FIGLIO DELLA CITTA’ DEL SOLE, DELLA PIZZA.. E DEI PROSCIUTTI (SUGLI OCCHI)
“E’ un attaccante e non segna mai”, “Fa sempre la stessa finta”, “Basta con questo tiro a giro, non è Del Piero”; chi più ne ha più ne metta. In realtà potremmo continuare e chissà quando smetteremmo, per tutto ciò che abbiamo sentito dire su Lorenzo Insigne quest’anno. Sembra quasi un gioco al massacro, e l’episodio del gol sbagliato a Udine ha rinvigorito i più accesi detrattori del talento di Frattamaggiore. Che però, analizzando ciò che gli chiede di fare l’allenatore e determinate statistiche, risulta protagonista di un’ottima stagione.

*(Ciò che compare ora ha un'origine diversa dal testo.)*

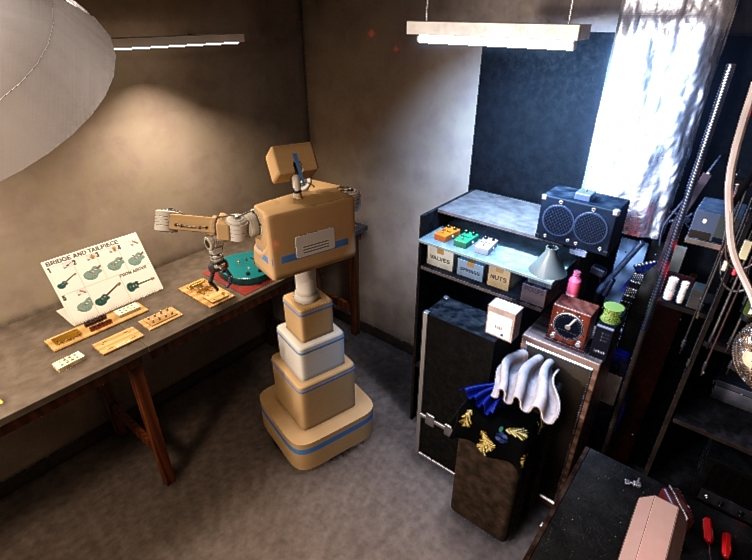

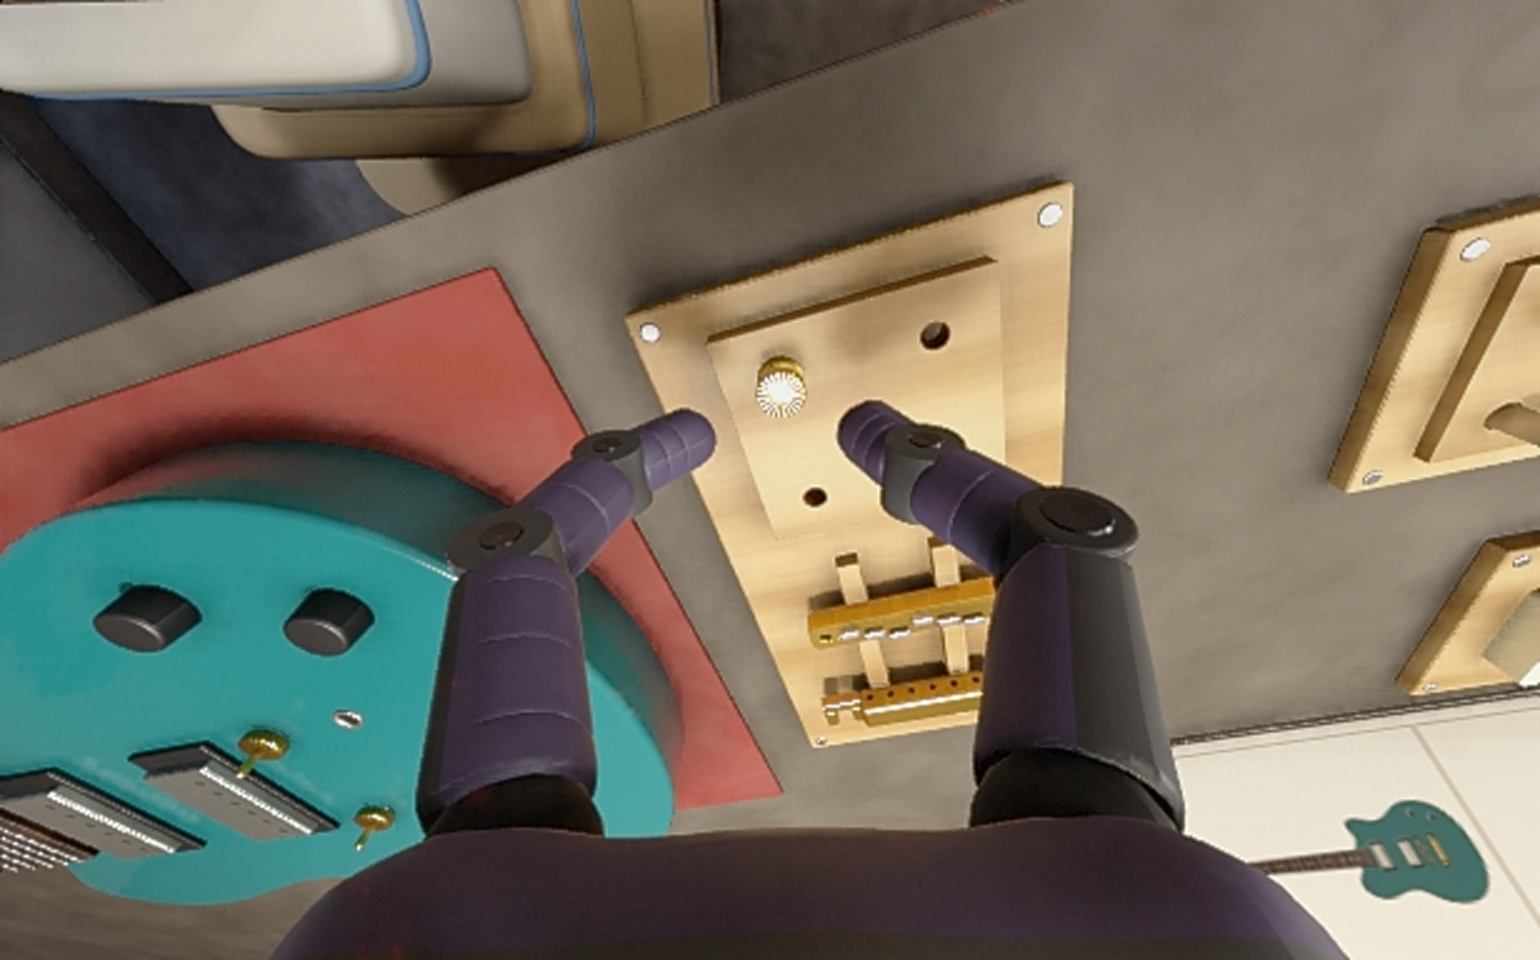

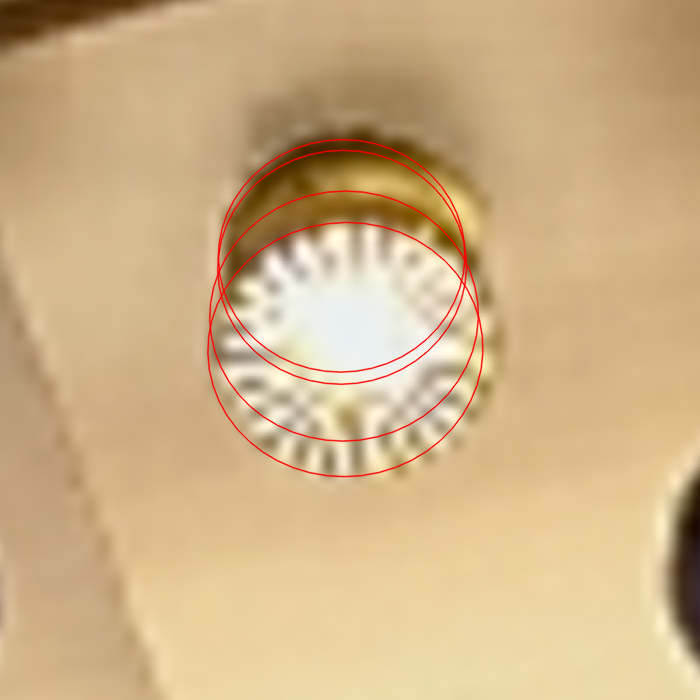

–ATTACCANTE, GIUSTO? Viene da chiederselo guardando tutto il lavoro che Insigne svolge durante una partita: parte spesso molto largo, si schiaccia sulla linea dei centrocampisti in fase di non possesso, e va sistematicamente a raddoppiare in aiuto al terzino di fascia su cui opera. Lo scugnizzo partenopeo ha fatto sfracelli in zona gol nel Pescara di Zeman, ma il boemo impostava la squadra con un 4-3-3 e gli attaccanti esterni erano praticamente esentati da compiti difensivi grazie alla copertura dei tre centrocampisti. Nel 4-2-3-1 disegnato da Rafa Benitez, Insigne percorre per tutta la partita, continuamente, 70-80 metri di campo, con il risultato di arrivare quasi sempre stremato e poco lucido davanti al portiere avversario. Ma ci sono patrimoni che vengono danneggiati dall’allenatore perché schierati “fuori posizione”, e c’è Insigne che “è un attaccante e non segna mai “. Un attaccante certo, sulla carta, perché Insigne lo abbiamo visto giocare da esterno, da terzino, e nella gara di Udine anche da regista, quando ha impostato il gioco della squadra arretrando spesso a centrocampo per sopperire alla mancanza di qualità del duo (poco affidabile, in tal senso) Inler-Behrami. Costante apporto in fase difensiva e ruolo chiave nella costruzione del gioco, cosa si chiede di più a questo ragazzo?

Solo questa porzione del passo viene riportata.